We finished our discussion of Manning’s article on Thursday. The students generally agreed with the argument, but noticed a few places that seemed to lack sufficient evidence. In the first part of the article Manning argues that explanations of hearth and home as a reason to join Confederate ranks should be interpreted as a concern with property and livelihood which connected directly to the preservation of slavery. My students thought that while Manning may be right they felt that the conclusion went too far beyond the evidence she provided. In other words, they wanted more proof.

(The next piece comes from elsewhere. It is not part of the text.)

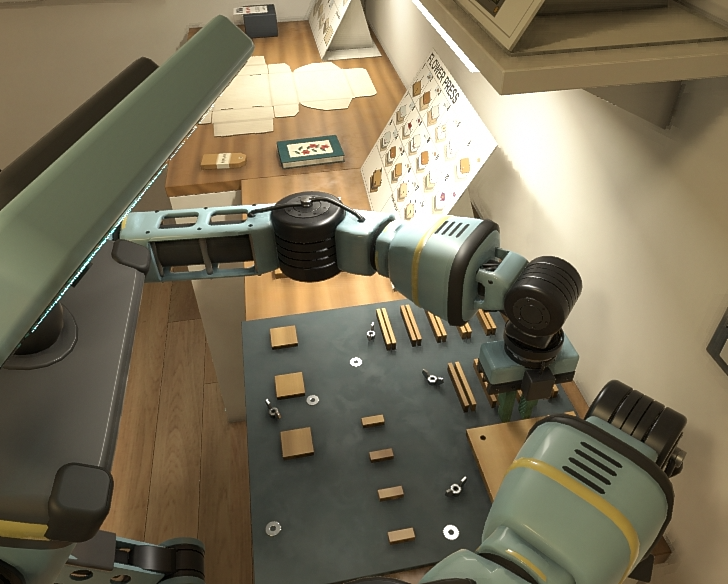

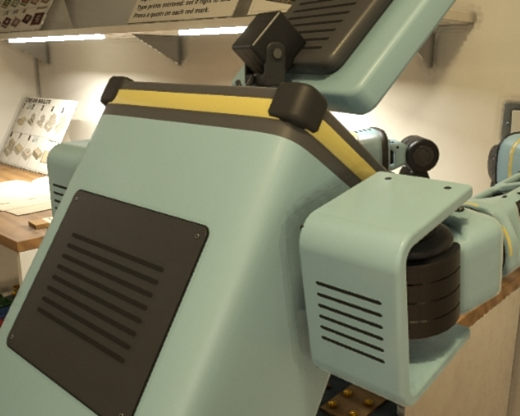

We spent some time trying to make sense of Manning’s claim that while many Union soldiers were “abolitionized” by direct encounters with slavery in the South this “did not necessarily mean support for racial equality.” (James McPherson emphasizes the growing commitment to abolition among Union soldiers in his, For Cause and Comrades.) Manning goes on to emphasize that “white Union soldiers strove mightily to keep the issue of slavery and race separate.” This is a difficult distinction for students to grasp as they assume that one’s view of slavery and race is one and the same.

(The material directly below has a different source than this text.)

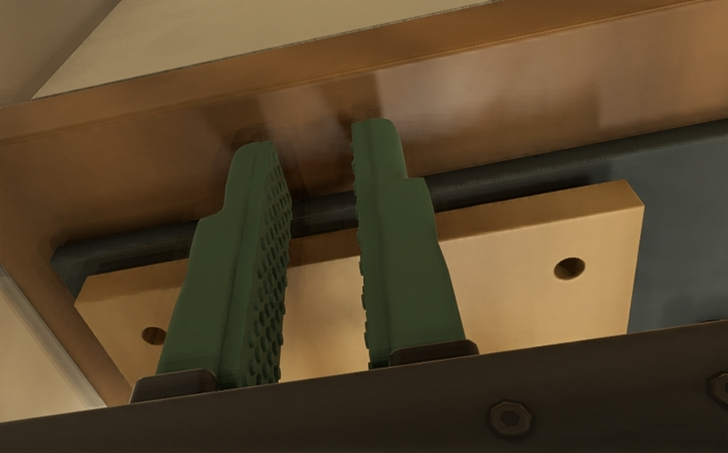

Perhaps the most controversial claim that Manning makes is that while Union soldiers identified in numerous ways with the nation as a whole, Confederates were routinely distracted by more local concerns such as the conscription bill, taxes, and impressment. This distinction is not designed to make a point about whether Southerners forged bonds of nationalism, but to emphasize that it was the preservation of slavery that could and did unite them. “Potential conflicts between personal interests and Confederate necessities were troubling, but resolvable,” argues Manning, “as long as Confederate troops remembered that the Union meant abolition, and abolition was worse than anything even the most disappointing Confederacy would impose.” And it is a short jump to the debate over black Confederates. Confederates could not fathom the recruitment of black soldiers given their commitment to white supremacy. Manning’s short analysis compliments the much more thorough interpretation by Bruce Levine in Confederate Emancipation. She is correct in noting that the proposed enlistment of only 25% of black male slaves between 18 and 45 was designed to guarantee that slavery would continue; this was not a debate over the future of the institution. The Union army’s decision to enlist black soldiers served to unite Confederates because they understood what it meant-nothing less than the leveling of the racial hierarchy. My research on Confederate reactions to black Union soldiers at the Crater confirms this beyond any doubt. (See my upcoming article on just this topic in the magazine America’s Civil War.)
I look forward to reading Manning’s dissertation in book form. It is sure to spark debate, not with academics who understand the centrality of slavery to the war, but with many lay readers who continue to imagine or wish for a sanitized narrative.
Note: (1) Manning is the first historian that I know who has utilized the John C. Winsmith letters from the Museum of the Confederacy. So much for the dust jacket with bold print: “For the first time. . . .” (2) Students are required to write an essay comparing Manning’s article with an earlier one by Reid Mitchell. (3) One of my students discovered that Manning is now teaching a course on the history of baseball; he thought that was pretty cool.